Fast food meals typically serve big portions of calorically dense food, rich in fat and sugar and quite aptly labeled “fiberless food”.  The typical kids’ meal in fast food chains is no better – the main distinction of the young ones’ fare is the addition of the collectable toy.
Fast-food restaurants publicize (and are often applauded for) their move to healthier oils, and many have revamped their menu and now include a few healthier options, such as salads and apple slices (both accompanied by condiments that return guilt into the equation).  But do kids and their parents order the ‘better’ menu options?

What kids actually eat at McDonald’s

new study in Childhood Obesity collected the receipts and interviewed 544 families with kids visiting the McDonald franchise inside the Children’s Hospital of San Diego for lunch.
Let me pause for a moment to comment on the presence of a McDonald franchise inside a children’s hospital, which feels like a great endorsement from a major medical institution.  I assure you that no reputable medical authority has ever given McDonald’s its blessing, yet San Diego’s Children’s Hospital is not alone in hosting a fast-food joint.  Children’s hospital of Philadelphia, considered by some the No 1 children’s hospital in the nation, had a McDonald’s for 34 years — it closed a few weeks because the hospital needed the space – Children’s Los Angeles has a McDonald’s on its first floor, as does Texas Children’s.

So what’s for lunch?

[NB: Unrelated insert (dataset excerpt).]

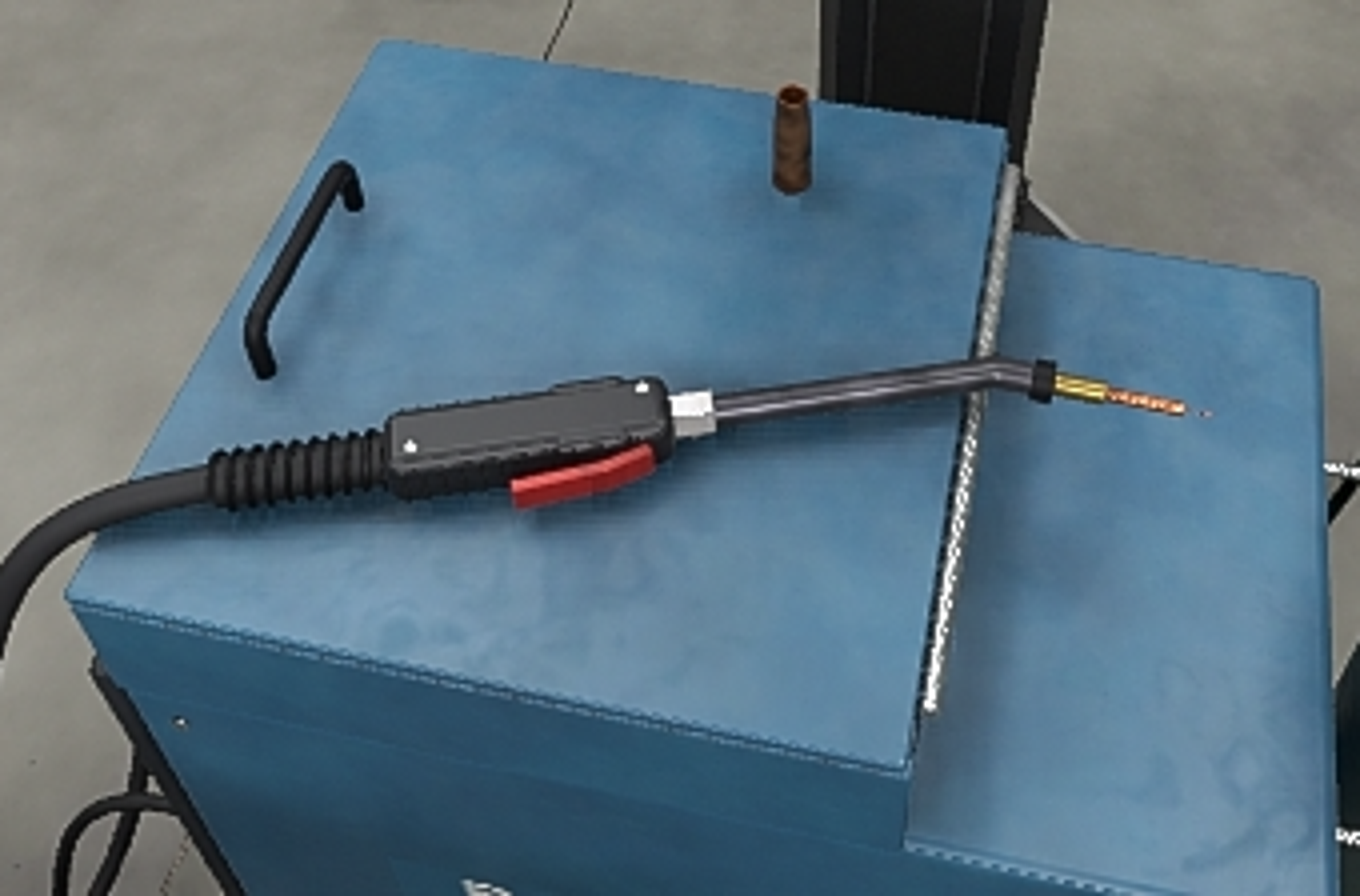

The most frequent items bought for preschoolers (2-5 years) were French fries, soda, chicken nuggets, cheeseburgers and hamburgers.  The most frequent items for kids 6-11 years were French fries, chicken nuggets, cheeseburgers, soda and apple pie.  Adolescents’ choices centered on French fries, soda, cheeseburgers, chicken nuggets, and chocolate chip cookies.
Less than 1 percent of kids bought the yogurt parfait, and apple dippers were bought by less than 1 percent of preschoolers, 3.5 percent of 6-11 year-olds, and almost none of the teens (0.3 percent).
And now to the calorie count:  The average caloric content bought for kids’ lunch was 646-811 calories, which makes about half of the daily caloric need of a young kid.
The meals averaged 35-39 percent of calories from fat, with about 10 percent of that fat saturated.
The sodium content of the meals averaged 866-1100 mg, which pretty much covers the daily sodium allowance of a preschooler.

The parents were asked what made them choose McDonald’s for lunch, and the most common reasons for their pick were “the kids like the food” and its convenience.

Better options at fast food restaurants – a remote option

This study confirms what we already know: Customers go to McDonalds for fries, hamburgers and soda, not for milk and salad.  A recent article by Christina Rexrode of the The Associated Press sums up the healthier options at fast food chains as just that – a remote option.  What really sells is the high calorie, high fat food, which the chains are famous for.   And the reasons are varied, but one of them is price: “Healthier foods also are usually among the most expensive menu items, which can be tough for recession-weary customers to stomach”.

Let’s face it, McDonalds isn’t renowned for its salads and apples, and as the kids in this study testify, they’re ‘lovin’ it’ for the taste they know — it’s the McDonald’s fat-salt-sugar mixture they crave.
And it would have been fine, had it remained an infrequent indulgence.  Problem is, kids are eating fast food often.  Very often.